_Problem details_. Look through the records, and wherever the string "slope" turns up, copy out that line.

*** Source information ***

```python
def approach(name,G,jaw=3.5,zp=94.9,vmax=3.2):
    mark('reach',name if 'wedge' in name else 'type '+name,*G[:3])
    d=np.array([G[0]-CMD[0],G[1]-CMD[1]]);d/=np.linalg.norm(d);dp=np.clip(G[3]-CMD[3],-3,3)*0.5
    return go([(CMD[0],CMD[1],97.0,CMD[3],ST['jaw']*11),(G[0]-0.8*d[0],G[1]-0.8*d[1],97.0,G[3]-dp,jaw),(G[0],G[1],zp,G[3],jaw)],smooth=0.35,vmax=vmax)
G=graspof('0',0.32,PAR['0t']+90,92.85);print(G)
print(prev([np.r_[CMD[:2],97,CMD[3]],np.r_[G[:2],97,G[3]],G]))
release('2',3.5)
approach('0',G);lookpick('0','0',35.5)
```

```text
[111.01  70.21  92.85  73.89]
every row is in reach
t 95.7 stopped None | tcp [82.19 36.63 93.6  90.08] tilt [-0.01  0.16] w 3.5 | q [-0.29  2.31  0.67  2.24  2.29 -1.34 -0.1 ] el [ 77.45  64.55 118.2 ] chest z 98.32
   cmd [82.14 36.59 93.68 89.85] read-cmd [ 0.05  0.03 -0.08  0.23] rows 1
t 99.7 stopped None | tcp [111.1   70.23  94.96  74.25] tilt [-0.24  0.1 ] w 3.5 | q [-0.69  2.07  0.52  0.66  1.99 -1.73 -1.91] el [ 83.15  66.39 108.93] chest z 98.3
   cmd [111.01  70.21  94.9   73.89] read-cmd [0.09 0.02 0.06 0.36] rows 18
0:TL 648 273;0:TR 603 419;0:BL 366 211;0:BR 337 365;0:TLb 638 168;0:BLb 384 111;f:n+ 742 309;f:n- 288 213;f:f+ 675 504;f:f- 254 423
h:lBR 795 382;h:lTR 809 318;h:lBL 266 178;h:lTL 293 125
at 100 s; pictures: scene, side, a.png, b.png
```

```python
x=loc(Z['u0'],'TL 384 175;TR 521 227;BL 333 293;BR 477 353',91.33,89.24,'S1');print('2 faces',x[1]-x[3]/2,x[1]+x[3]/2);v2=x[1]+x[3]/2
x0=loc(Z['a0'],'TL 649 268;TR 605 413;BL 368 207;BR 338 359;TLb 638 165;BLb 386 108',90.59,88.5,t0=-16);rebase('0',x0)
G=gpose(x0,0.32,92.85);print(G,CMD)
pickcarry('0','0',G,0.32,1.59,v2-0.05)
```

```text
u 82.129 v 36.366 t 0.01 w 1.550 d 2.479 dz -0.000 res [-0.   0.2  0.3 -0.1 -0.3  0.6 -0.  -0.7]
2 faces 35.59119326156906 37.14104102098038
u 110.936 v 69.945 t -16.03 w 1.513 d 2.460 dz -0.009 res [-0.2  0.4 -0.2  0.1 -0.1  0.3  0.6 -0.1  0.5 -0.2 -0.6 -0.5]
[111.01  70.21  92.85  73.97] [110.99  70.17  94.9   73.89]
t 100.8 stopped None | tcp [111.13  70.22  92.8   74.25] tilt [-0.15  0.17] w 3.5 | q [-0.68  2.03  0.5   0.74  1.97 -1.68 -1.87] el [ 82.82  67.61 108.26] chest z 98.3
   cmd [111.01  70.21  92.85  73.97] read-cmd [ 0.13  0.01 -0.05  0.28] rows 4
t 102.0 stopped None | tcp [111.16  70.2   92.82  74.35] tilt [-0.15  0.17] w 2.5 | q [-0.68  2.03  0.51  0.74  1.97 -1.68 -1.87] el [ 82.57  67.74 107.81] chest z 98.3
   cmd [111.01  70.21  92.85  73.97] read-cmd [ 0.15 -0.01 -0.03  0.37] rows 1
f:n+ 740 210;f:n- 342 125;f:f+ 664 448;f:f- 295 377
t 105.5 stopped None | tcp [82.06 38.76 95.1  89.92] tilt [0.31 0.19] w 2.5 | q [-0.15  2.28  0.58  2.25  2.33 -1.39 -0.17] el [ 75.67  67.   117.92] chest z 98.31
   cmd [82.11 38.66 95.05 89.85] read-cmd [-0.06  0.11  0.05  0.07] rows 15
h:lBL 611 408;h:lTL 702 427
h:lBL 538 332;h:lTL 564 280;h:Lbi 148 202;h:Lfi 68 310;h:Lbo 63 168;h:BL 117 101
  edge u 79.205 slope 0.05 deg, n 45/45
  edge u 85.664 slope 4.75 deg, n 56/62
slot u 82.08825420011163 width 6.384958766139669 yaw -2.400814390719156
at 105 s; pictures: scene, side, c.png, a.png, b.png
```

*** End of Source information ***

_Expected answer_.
  edge u 79.205 slope 0.05 deg, n 45/45
  edge u 85.664 slope 4.75 deg, n 56/62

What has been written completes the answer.